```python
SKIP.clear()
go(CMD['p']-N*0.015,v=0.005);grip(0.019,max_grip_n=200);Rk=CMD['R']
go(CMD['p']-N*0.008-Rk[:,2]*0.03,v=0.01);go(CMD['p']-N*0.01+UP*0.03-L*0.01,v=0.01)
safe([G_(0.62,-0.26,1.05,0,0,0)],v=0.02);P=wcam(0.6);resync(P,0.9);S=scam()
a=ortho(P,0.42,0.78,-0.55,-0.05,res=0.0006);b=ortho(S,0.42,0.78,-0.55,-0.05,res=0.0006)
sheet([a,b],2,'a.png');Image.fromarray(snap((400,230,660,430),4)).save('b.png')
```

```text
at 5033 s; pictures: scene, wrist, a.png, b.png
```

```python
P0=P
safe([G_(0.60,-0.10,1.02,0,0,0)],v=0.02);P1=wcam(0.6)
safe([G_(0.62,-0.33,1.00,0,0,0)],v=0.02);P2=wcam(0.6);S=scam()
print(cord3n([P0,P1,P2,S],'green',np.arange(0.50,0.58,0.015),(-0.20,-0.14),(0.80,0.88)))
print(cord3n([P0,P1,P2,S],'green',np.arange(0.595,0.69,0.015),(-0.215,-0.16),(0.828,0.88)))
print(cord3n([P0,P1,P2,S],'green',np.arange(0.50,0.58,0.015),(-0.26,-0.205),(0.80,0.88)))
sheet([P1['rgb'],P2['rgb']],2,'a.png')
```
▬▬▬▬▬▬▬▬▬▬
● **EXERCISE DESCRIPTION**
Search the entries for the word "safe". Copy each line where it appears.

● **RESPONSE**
safe([G_(0.62,-0.26,1.05,0,0,0)],v=0.02);P=wcam(0.6);resync(P,0.9);S=scam()
safe([G_(0.60,-0.10,1.02,0,0,0)],v=0.02);P1=wcam(0.6)
safe([G_(0.62,-0.33,1.00,0,0,0)],v=0.02);P2=wcam(0.6);S=scam()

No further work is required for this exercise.